Cuando alguien acude a un médico y se ve sometido a una cascada de pruebas diagnósticas, tiene, como siempre en la relación clínica, derecho a ser informado, pero no el deber de serlo, cosa bien distinta y que acarrea el riesgo de ser contagiado por la incertidumbre que todo médico debiera reservarse hasta tener un diagnóstico claro. Las consecuencias de ese afán de comunicar el abanico de posibilidades a “descartar” son claras, especialmente en estos tiempos en que cualquier nombre sindrómico será clave para una búsqueda por el paciente en internet, algo que siempre revelará lo peor, facilitando que pueda instalarse una deriva hipocondríaca perdurable si las condiciones biográficas la facilitan.
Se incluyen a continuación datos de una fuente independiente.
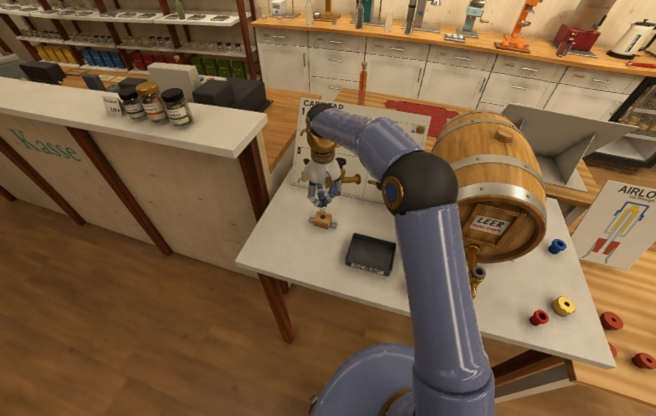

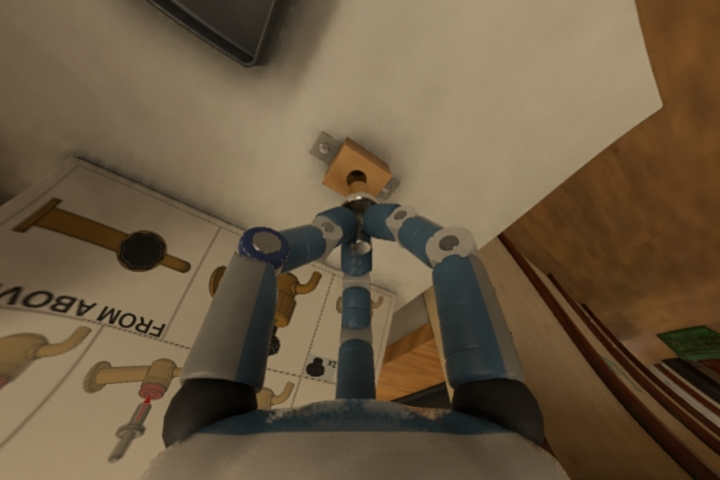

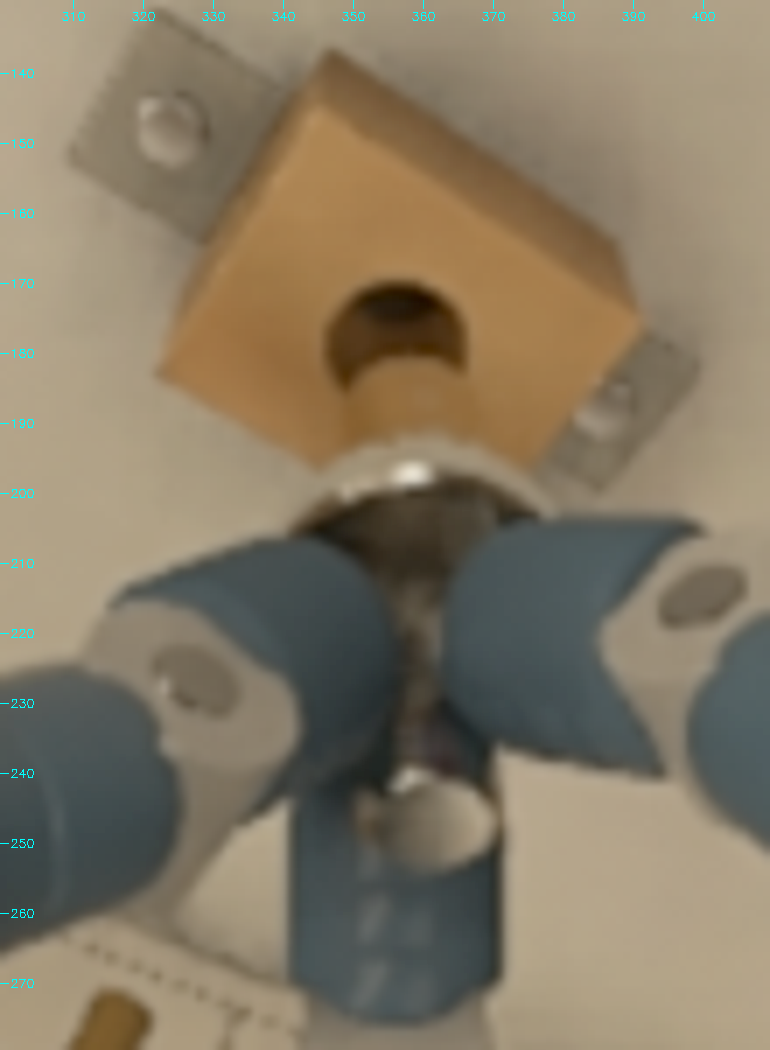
Un proceso diagnóstico puede hacerse largo antes de poder “curar a veces” o “paliar con frecuencia”. Pero también en ese transcurrir de pruebas y más pruebas en el que el paciente puede tener miedo e incluso angustia, el “acompañar siempre” sigue siendo preciso. Y esa compañía, imposible desde el academicismo cientificista, requiere del arte compasivo que supone ejercer la Medicina en cada encuentro clínico, algo que es siempre singular.